Ela não está? Olho por todo o quarto e não a encontro. Ela saiu? Sim, afinal é da Srta. Raposa que falamos. Droga, preciso encontrá-la.
Olho para fora e percebo que os homens que vigiavam já não estão mais lá. Se eles saíram, deve ser porque a viram e a seguiram.
Mas eu a avisei e disse que eles estavam de vigia. Ela seria tão imprudente de sair mesmo assim? Mesmo sabendo que eles a pegariam? Sim, ela provavelmente sairia.
Há uma recompensa, inclusive para o caso dela ser encontrada morta, isso quer dizer que é possível que eles não se importem muito se ela morrer. Preciso encontrá-la.
Pego a minha adaga e também a pedra mágica de resistência. Pulo pela janela e caio, sem fazer qualquer barulho, do mesmo modo que me movimento pela Floresta de Prata.
Que saco, creio que esqueci de pegar o veneno paralisante, mas não tenho tempo para voltar.
Bom, ela é uma raposa, então deve deixar rastros. Olho em volta e vejo suas pegadas, que levam até os estábulos. A Raposa conhece o interior dos estábulos, provavelmente pensaria em despistar os guardas por ali.
Penso se devo alertar a Srta. Cintia, mas creio que ela me impediria de procurar pela Raposa. A Srta. Cintia pode ser incrível, mas agora só eu consigo resolver isso.
Sigo para os estábulos e vejo que há objetos caídos. Ela esteve em luta corporal com eles.
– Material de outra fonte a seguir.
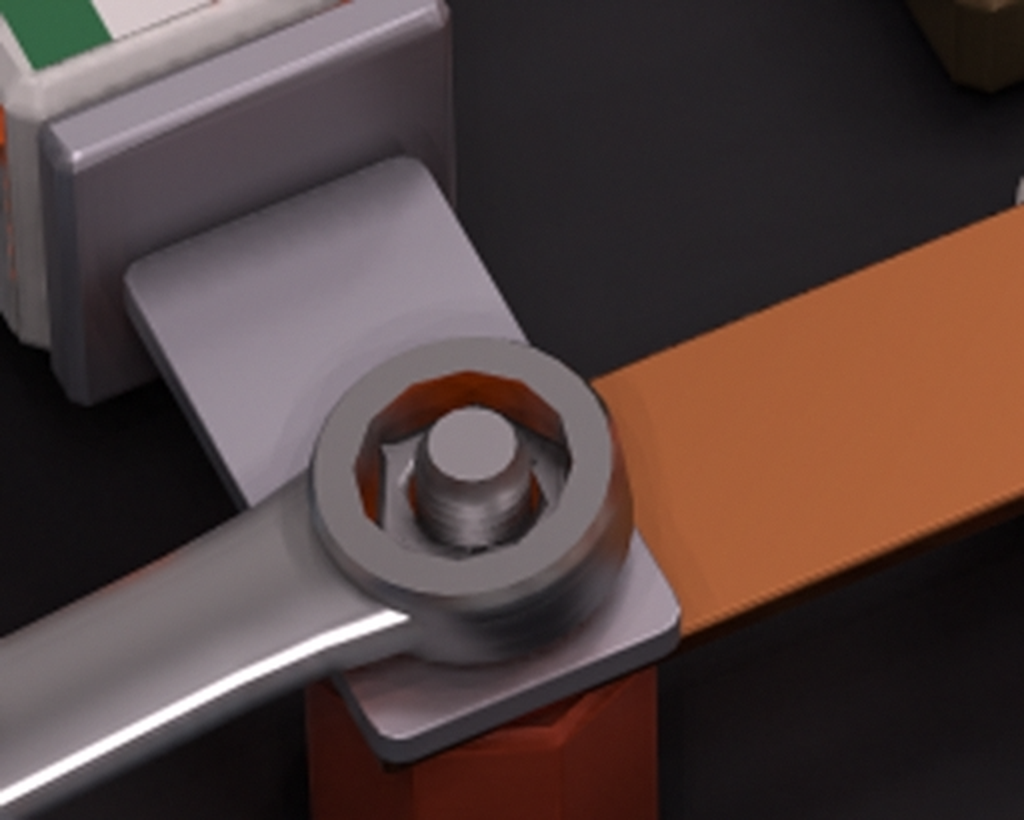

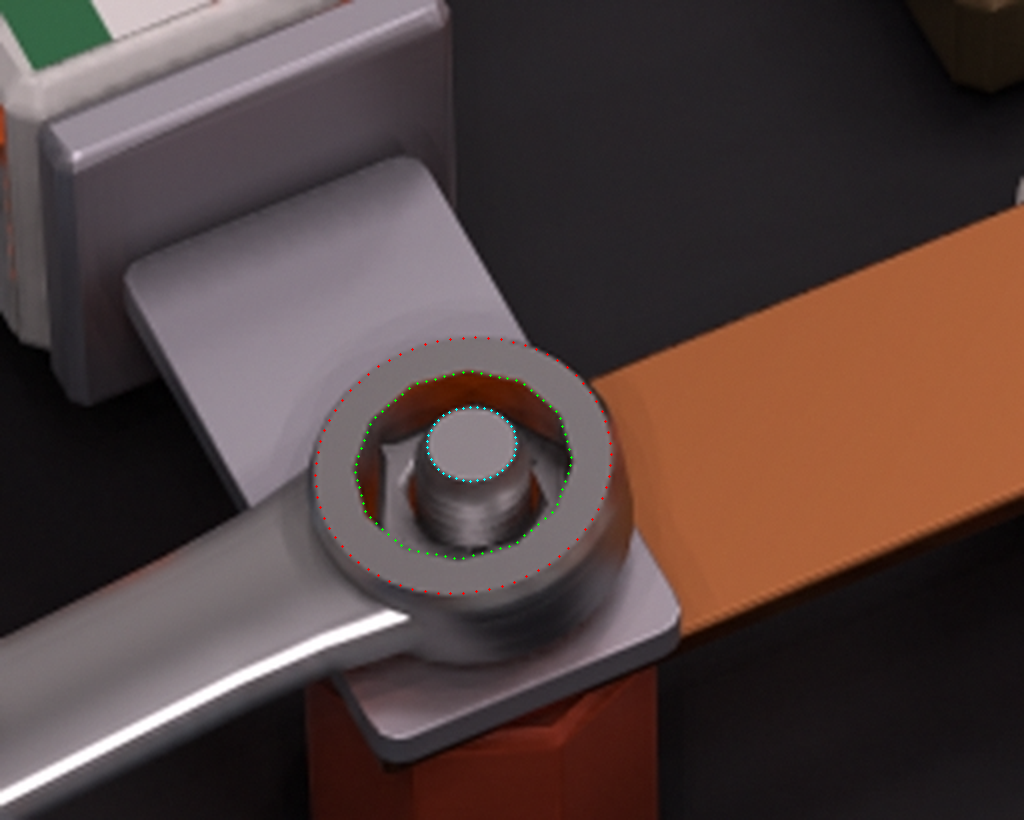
Creio que a única saída seria por cima. Subo e vejo que há palha chamuscada, e a madeira das colunas está preta. Será fogo?
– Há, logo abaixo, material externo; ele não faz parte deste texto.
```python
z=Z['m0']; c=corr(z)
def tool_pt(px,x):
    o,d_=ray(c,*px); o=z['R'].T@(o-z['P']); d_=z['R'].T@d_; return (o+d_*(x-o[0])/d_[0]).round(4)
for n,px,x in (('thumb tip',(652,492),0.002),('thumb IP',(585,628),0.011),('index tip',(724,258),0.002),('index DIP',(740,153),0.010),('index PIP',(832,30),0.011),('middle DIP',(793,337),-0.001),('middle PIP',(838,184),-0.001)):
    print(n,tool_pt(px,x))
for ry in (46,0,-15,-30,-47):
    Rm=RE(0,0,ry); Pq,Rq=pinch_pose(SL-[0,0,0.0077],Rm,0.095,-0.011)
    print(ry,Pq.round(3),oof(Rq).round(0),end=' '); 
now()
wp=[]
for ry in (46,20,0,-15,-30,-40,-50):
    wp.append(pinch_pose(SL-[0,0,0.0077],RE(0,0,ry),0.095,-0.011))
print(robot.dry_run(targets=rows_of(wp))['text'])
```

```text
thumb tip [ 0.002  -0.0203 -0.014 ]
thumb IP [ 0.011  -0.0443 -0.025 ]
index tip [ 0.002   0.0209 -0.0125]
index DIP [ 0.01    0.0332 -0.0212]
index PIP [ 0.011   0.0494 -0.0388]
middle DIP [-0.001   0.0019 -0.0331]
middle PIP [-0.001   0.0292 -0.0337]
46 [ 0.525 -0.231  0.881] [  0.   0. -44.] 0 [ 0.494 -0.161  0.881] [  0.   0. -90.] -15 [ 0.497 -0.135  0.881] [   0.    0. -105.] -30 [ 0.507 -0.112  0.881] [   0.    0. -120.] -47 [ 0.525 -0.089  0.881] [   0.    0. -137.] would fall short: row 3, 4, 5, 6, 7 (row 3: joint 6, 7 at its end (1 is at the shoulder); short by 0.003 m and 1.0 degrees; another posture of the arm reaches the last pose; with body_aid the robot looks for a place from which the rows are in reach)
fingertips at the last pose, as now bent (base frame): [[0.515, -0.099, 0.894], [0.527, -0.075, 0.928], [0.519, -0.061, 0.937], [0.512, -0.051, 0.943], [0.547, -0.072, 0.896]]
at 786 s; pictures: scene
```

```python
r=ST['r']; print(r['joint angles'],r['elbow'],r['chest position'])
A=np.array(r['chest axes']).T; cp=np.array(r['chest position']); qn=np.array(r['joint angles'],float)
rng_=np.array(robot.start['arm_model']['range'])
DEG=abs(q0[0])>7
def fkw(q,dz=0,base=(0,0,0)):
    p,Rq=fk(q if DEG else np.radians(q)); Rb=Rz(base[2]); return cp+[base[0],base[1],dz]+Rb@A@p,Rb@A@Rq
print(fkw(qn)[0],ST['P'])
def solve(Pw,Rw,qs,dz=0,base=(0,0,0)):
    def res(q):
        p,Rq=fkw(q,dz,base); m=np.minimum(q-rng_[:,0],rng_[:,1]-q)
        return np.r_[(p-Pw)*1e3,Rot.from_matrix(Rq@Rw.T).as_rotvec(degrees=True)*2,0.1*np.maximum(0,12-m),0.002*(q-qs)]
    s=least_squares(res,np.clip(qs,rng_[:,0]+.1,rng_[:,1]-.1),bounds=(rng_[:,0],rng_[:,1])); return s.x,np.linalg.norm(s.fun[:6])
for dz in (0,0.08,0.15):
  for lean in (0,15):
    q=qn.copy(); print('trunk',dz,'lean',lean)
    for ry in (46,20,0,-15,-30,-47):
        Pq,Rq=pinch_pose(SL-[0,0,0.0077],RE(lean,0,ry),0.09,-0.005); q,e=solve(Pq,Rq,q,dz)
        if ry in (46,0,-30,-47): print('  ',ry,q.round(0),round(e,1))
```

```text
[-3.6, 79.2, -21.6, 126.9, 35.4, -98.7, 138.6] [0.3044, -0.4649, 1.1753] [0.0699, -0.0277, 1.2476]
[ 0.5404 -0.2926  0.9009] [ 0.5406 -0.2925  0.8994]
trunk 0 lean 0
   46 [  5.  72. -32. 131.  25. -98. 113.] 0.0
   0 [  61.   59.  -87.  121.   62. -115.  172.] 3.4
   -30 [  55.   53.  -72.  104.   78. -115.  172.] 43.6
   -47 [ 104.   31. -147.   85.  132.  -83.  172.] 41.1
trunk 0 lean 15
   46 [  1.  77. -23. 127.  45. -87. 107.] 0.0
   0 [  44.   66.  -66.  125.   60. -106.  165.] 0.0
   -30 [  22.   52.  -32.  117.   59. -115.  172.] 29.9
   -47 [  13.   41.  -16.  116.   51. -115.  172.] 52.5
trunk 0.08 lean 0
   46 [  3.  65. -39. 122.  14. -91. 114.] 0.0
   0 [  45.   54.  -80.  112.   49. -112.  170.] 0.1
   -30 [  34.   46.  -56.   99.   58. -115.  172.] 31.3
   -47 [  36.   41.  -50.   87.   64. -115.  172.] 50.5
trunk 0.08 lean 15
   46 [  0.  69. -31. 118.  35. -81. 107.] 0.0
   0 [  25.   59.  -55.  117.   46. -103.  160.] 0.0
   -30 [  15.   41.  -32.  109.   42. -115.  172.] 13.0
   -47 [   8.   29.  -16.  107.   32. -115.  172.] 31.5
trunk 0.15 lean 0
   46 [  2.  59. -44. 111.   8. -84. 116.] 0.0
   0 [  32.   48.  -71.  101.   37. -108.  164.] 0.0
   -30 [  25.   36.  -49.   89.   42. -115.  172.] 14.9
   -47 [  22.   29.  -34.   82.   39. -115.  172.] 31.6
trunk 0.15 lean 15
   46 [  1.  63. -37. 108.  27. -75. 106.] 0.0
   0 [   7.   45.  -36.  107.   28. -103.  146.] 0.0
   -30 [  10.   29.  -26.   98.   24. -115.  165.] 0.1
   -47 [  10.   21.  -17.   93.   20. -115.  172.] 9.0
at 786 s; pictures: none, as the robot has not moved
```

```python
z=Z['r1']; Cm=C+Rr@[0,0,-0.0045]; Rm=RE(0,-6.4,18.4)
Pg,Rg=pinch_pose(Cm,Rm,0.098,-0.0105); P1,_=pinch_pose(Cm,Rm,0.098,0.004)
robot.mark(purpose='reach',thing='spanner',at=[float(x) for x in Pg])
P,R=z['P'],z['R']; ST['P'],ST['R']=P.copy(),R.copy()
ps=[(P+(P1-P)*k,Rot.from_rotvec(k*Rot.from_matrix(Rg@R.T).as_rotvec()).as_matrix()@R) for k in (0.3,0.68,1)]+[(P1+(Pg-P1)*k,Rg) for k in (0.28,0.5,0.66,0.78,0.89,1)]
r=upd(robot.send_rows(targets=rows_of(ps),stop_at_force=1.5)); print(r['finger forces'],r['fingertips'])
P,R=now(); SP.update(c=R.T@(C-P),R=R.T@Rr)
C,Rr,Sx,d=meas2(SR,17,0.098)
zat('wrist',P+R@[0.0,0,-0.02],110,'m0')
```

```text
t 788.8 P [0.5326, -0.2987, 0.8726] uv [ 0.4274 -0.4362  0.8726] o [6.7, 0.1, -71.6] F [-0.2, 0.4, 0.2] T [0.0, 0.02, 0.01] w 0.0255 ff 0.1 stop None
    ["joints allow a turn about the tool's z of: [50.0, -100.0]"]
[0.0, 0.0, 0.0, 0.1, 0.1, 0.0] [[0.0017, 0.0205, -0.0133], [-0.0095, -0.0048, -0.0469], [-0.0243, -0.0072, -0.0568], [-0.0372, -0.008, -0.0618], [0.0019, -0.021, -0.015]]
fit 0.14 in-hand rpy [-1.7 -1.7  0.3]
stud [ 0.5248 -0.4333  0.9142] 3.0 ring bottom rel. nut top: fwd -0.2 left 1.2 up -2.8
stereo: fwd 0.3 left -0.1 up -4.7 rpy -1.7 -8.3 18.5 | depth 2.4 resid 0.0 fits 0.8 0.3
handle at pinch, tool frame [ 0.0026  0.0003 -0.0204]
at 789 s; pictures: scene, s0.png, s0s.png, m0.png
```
Parece ter sido um pouco de fogo, controlado. Não creio que intenção fosse incinerar algo. Talvez seja para criar luz? Ela pode ter se aproveitado e saído da visão deles.
Procuro por algum buraco que ela possa ter entrado e percebo uma espécie de duto quadrado de madeira, que serve para o feno deslizar e cair dos fundos até a parte interna. A Raposa cabe ali: Foi por onde passou.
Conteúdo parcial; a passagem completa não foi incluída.